Recent talk of memes and original sources reminds me that, just the 
other day, I was reading John Venn's book on logic (published 5 years 
before he wrote the paper which gave the name "Venn diagrams" to the
familiar diagrams that had been around much longer), and discovered 
that he spends about 3 pages discussing the probability of producing 
the plays of Shakespeare (he doesn't mention the sonnets...) by 
random-drawing-with-replacement from a bag (not an urn) with the 
latin letters in it (he doesn't mention whitespace, either).  The 
typewriter had only been invented about 5 years before *that*, and no 
monkeys are involved (though an idiot shows up shortly thereafter, 
when he points out that by a *systematic* "mechanism" (essentially, a 
recursive enumeration of all finite strings of letters) that "even an 
idiot" (viz., Turing's "idealized human computing agent") could do, 
the plays would *surely* be produced eventually.  (Venn further 
points out that, in either case, to actually separate the wheat from 
the chaff you would more or less have to have a Shakespeare on hand 
to read the output and give it a thumbs up or thumbs down.)

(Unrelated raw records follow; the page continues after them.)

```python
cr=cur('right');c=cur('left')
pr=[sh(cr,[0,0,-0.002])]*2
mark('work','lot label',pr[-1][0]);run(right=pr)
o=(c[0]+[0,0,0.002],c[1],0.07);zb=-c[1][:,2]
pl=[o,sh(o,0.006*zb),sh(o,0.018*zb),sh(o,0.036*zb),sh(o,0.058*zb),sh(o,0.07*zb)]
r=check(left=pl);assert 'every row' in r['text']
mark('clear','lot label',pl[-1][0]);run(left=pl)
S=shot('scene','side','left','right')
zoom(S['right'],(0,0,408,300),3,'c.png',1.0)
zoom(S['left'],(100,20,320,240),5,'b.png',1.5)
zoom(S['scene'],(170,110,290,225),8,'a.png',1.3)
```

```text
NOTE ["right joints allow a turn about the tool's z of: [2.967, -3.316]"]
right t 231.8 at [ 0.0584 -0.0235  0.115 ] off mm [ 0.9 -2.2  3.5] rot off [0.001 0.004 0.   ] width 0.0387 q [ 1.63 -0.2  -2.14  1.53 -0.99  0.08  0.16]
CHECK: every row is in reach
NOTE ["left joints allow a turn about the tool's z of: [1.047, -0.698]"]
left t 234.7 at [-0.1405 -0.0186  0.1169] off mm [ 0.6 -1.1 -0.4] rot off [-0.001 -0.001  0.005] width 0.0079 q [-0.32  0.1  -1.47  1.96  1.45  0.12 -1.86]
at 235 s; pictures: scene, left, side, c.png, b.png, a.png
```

A cursory search with Google found no indication either of an earlier 
instance of this (proto-)meme, or of anyone before me ever having 
left a written (and Google-ized) record of noticing it for what it 
was.  In particular, the Wikipedia article on what they call "the 
infinite monkey theorem" doesn't mention Venn (or anyone earlier, for 
that matter).  Anyone know anything?

Lee Rudolph

P.S. No monkeys were harmed in the preparation of this message.